Oplus_131072
Hidup ini serupa bayangan di atas air, berguncang oleh angin, buyar oleh sentuhan. Kita berlari mengejar sesuatu yang tampak nyata, hanya untuk menyadari bahwa ia hanyalah pantulan yang mudah lenyap.
Segala yang tampak megah—kedudukan, harta, sanjungan—adalah perhiasan yang akan lusuh oleh waktu. Kita meraihnya dengan tangan gemetar, menggenggamnya erat seakan ia abadi, padahal ia tak lebih dari debu yang berserak di tepian senja.
Berapa banyak manusia yang tunduk pada ilusi? Yang membungkukkan punggung pada mahkota dunia, hanya untuk menyaksikan ia runtuh dalam genggaman?
Berapa banyak hati yang meletakkan harapannya pada sesama manusia, lalu kecewa saat janji tak ditepati, saat kasih berbalik menjadi luka?
Namun, di balik gemuruh kepalsuan ini, ada satu tempat yang tak goyah. Tempat di mana segala yang lemah menemukan sandaran, tempat di mana segala yang hilang akhirnya pulang. Bersujudlah pada Yang Kekal, pada Dia yang tak terjamah oleh kefanaan.

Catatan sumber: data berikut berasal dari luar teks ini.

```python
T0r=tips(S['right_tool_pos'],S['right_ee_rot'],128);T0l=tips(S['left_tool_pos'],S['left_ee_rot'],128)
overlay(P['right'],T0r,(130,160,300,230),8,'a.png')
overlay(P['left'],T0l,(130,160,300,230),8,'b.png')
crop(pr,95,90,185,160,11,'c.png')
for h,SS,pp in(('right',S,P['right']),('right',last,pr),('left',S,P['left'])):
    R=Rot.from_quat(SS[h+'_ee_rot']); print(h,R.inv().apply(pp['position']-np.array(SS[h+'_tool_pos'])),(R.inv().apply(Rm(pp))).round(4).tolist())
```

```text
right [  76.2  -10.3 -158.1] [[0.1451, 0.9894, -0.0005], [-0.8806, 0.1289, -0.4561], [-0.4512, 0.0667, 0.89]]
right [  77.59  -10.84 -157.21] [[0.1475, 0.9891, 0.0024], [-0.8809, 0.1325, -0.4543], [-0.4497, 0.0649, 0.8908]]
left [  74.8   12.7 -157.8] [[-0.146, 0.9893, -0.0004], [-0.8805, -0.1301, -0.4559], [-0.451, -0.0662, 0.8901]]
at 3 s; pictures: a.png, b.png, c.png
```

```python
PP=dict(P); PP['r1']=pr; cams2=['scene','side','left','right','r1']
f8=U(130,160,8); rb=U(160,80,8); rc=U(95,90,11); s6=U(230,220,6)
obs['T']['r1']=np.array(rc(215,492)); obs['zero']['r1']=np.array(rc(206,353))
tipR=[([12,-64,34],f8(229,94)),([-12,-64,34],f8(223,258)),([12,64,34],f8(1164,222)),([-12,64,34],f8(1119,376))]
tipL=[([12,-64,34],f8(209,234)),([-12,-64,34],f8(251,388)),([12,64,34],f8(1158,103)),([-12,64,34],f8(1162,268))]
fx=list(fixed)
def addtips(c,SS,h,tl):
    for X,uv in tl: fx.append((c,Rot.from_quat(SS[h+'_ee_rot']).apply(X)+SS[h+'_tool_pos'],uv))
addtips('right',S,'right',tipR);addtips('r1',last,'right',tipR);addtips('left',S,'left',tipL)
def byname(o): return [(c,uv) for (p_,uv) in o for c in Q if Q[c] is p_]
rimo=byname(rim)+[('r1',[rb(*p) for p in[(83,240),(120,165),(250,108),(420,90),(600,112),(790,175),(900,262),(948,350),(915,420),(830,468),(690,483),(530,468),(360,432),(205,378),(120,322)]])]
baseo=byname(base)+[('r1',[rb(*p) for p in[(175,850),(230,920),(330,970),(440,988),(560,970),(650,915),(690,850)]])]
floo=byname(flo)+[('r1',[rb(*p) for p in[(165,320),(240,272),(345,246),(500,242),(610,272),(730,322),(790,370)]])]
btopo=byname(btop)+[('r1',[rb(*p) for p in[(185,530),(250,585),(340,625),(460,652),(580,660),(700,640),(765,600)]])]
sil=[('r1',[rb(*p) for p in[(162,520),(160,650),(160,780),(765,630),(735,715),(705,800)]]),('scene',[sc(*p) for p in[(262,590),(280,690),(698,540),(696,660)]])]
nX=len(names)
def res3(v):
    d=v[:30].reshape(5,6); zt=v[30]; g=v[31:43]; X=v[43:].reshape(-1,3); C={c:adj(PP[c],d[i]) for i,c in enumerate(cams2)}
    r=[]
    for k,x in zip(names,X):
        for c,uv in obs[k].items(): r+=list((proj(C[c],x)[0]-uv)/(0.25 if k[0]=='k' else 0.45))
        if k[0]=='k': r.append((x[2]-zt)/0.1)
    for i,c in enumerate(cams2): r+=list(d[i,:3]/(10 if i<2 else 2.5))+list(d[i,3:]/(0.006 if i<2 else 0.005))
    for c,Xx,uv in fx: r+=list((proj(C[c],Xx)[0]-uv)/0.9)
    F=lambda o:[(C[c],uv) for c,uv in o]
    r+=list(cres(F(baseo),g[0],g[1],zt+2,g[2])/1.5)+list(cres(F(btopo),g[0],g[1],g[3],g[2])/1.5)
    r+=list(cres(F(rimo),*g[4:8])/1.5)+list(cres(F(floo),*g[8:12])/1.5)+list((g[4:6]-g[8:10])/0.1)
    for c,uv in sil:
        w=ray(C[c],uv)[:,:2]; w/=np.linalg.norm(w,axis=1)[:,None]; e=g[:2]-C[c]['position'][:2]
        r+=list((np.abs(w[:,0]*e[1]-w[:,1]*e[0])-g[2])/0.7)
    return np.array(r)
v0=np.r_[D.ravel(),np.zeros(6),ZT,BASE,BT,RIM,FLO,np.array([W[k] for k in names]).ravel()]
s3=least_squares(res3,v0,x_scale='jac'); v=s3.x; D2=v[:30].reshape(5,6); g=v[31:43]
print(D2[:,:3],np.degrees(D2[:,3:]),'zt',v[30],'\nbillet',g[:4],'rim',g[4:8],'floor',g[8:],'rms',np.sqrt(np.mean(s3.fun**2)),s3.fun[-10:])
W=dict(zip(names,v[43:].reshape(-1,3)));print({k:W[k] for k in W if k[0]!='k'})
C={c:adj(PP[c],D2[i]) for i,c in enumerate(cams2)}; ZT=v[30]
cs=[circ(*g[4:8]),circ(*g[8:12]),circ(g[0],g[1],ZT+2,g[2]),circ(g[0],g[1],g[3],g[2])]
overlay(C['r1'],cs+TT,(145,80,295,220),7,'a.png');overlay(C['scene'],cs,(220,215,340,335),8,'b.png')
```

Di hadapan-Nya, air mata bukan kelemahan, tapi doa yang tak terucapkan. Kesedihan bukan kehancuran, tapi jalan menuju cahaya. Di hadapan-Nya, sujud bukan sekadar raga yang bersimpuh, melainkan hati yang berserah tanpa ragu.
Maka, lepaskan dunia dari genggaman jika ia membuatmu lupa kepada-Nya. Biarkan ia mengalir seperti sungai yang tak pernah bisa kau simpan dalam genggam.
Sebab hanya dalam sujud yang sungguh, kau akan menemukan makna. Sebab hanya dalam bersandar kepada-Nya, kau tak akan lagi merasa rapuh.